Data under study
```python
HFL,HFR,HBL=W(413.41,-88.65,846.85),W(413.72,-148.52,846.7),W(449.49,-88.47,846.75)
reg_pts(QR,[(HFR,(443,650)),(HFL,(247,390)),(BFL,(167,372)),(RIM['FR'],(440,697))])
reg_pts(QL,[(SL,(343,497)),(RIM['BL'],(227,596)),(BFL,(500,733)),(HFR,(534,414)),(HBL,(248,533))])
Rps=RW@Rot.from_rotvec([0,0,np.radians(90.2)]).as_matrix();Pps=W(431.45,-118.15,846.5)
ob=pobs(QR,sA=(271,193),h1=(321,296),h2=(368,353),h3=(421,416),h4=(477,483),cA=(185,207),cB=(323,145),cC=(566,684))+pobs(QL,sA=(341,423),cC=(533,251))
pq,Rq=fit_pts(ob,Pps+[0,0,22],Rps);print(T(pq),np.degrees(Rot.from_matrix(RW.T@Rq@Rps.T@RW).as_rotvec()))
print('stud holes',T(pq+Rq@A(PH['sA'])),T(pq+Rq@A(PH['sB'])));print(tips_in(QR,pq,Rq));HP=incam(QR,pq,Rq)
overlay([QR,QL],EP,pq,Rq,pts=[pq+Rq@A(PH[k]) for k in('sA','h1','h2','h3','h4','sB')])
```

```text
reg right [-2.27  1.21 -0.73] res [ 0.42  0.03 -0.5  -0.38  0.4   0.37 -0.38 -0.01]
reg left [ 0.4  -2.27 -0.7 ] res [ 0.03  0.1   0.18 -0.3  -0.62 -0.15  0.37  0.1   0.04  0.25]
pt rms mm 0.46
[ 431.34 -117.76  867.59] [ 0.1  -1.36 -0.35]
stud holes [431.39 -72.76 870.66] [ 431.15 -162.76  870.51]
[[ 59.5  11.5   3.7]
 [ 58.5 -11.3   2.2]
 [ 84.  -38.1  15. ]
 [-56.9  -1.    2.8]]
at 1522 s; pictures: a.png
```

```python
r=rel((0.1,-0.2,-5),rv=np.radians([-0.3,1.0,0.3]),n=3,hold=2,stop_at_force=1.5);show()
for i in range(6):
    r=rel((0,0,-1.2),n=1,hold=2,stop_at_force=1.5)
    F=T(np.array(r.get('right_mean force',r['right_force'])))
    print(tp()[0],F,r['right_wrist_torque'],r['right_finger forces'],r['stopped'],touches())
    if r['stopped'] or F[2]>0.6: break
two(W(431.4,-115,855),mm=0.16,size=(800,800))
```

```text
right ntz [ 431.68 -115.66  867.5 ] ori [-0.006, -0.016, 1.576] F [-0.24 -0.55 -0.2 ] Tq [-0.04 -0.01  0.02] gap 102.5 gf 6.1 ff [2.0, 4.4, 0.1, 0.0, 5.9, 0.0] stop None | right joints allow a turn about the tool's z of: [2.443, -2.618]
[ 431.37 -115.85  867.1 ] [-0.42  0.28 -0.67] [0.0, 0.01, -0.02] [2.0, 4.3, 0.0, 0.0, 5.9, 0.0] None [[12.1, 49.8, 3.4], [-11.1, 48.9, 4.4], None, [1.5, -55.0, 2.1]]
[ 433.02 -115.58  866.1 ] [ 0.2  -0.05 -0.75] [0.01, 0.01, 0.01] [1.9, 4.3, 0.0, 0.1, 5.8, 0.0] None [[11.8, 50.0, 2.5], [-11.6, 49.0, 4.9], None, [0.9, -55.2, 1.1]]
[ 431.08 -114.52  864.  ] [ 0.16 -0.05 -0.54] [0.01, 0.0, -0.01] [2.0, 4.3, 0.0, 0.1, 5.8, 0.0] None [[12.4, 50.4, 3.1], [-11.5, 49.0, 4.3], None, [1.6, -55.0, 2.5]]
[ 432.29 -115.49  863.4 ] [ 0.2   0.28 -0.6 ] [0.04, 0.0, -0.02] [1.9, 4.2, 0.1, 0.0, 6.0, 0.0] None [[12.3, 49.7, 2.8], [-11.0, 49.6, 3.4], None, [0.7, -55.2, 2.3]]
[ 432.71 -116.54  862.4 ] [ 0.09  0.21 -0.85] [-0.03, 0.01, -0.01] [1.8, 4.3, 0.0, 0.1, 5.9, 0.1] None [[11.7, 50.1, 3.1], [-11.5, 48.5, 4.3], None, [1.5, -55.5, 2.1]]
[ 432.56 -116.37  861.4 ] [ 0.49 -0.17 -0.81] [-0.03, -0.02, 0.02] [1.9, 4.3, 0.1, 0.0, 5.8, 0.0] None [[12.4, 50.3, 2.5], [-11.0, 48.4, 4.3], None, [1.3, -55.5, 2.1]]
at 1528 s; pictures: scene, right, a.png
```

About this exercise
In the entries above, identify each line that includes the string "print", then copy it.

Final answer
pq,Rq=fit_pts(ob,Pps+[0,0,22],Rps);print(T(pq),np.degrees(Rot.from_matrix(RW.T@Rq@Rps.T@RW).as_rotvec()))
print('stud holes',T(pq+Rq@A(PH['sA'])),T(pq+Rq@A(PH['sB'])));print(tips_in(QR,pq,Rq));HP=incam(QR,pq,Rq)
    print(tp()[0],F,r['right_wrist_torque'],r['right_finger forces'],r['stopped'],touches())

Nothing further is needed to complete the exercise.